Statistical analysis
We estimated sex and age-standardized 3-year mortality rates from 2005 to 2015 by using the German average population of 2005 and computed the mortality rate for each intervention type by dividing the number of deaths (\({D}_{2005-15,x,a}\)) by the population under risk (Equ. 1). The Person-years under risk (\({PY}_{Risk}\)) from 2005 to 2015 defined the population of risk in the denominator.
\({Mortality}_{2005-15,x,a}=\frac{{D}_{2005-15,x,a}}{{PY}_{Risk2005-15,x,a}}*100\) (Equ. 1)
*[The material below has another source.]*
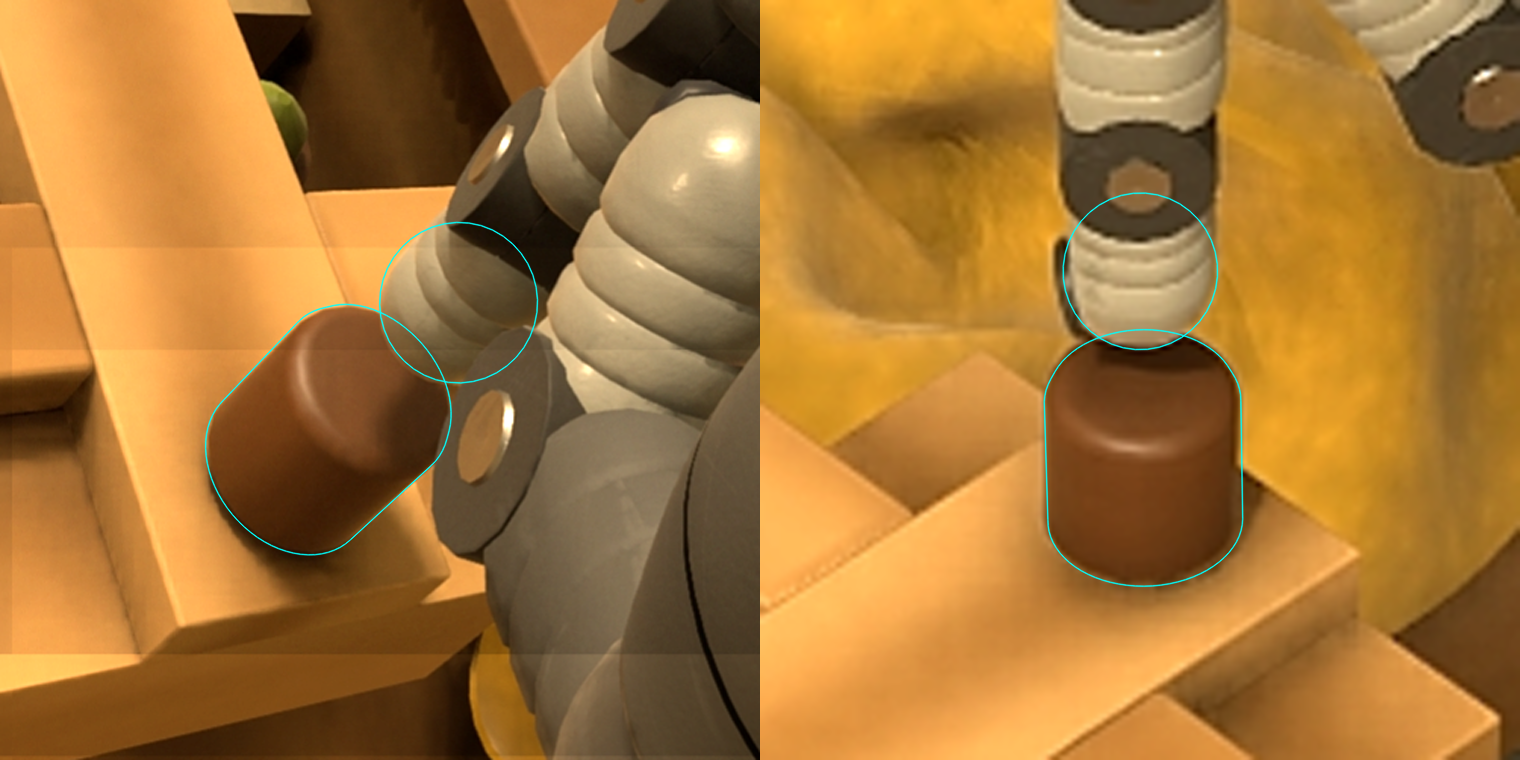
To compare 3-year survival after coronary intervention, we applied Kaplan-Meier estimators. We also computed Cox proportional-hazard models, which aimed to examine disparities in the 3-year mortality among CAD patients with adjustment for demographic characteristics, cardiovascular and non-cardiac diseases and the years passed since intervention. In sensitivity analysis, we calculated an additional model excluding CAD patients who never underwent coronary intervention in the observation period, as well as the observation time prior to intervention. All analyses were conducted with the use of Stata (version 16.1).
We measured analysis time as the years since first valid CAD diagnosis as of Q1 2005 at the earliest (Figure S1, persons 1–5). Following the principles of Hernán et al. (2016) and Emilson et al. (2018), we emulated a target trial [10, 11]. We maximally tripled all eligible observations (measured in person-times) and assigned each copy to the corresponding coronary intervention group (none, BMS, DES, CABG or mixed). In case of a group change we defined a time zero of analysis time (Figure S1, persons 1 & 2). Coronary intervention simultaneous with the first valid CAD diagnosis (study entry) was also possible (Figure S1, persons 3 & 5). To face the immortal time bias, we censored CAD patients after a follow-up of 3 years spend in the category of BMS, DES or CABG (Figure S1, persons 2, 3 & 5). Person-times spend in the categories of none and mixed had no observational time limit (Figure S1, person 4).